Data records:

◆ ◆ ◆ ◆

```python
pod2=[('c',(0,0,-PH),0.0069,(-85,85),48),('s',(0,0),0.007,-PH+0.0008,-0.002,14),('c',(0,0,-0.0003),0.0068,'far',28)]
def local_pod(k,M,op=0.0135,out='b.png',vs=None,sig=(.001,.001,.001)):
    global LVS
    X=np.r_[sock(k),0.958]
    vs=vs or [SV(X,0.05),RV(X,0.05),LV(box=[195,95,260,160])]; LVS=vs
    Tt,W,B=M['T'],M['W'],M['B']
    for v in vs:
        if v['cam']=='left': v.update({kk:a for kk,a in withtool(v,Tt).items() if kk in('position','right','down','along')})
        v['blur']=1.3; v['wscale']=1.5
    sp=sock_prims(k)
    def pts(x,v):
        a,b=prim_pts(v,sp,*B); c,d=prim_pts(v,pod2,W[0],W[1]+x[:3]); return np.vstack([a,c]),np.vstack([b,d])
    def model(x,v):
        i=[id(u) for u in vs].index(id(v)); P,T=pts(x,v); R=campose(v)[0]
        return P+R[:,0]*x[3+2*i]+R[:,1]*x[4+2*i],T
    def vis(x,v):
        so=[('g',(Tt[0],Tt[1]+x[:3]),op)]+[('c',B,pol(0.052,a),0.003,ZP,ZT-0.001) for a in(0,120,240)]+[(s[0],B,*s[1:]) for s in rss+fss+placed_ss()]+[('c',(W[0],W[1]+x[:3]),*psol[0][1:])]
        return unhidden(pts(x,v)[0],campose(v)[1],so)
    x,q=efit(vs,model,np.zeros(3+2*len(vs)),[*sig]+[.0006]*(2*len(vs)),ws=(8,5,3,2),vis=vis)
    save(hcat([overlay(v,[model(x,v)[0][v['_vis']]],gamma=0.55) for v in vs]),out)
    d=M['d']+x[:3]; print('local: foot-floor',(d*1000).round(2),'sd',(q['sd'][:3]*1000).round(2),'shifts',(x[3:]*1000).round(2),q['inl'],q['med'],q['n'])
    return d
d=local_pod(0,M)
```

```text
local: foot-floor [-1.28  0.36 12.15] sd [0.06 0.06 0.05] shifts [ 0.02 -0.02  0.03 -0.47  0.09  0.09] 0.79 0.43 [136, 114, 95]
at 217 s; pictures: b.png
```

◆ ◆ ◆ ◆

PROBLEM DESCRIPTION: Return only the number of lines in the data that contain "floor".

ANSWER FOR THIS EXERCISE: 2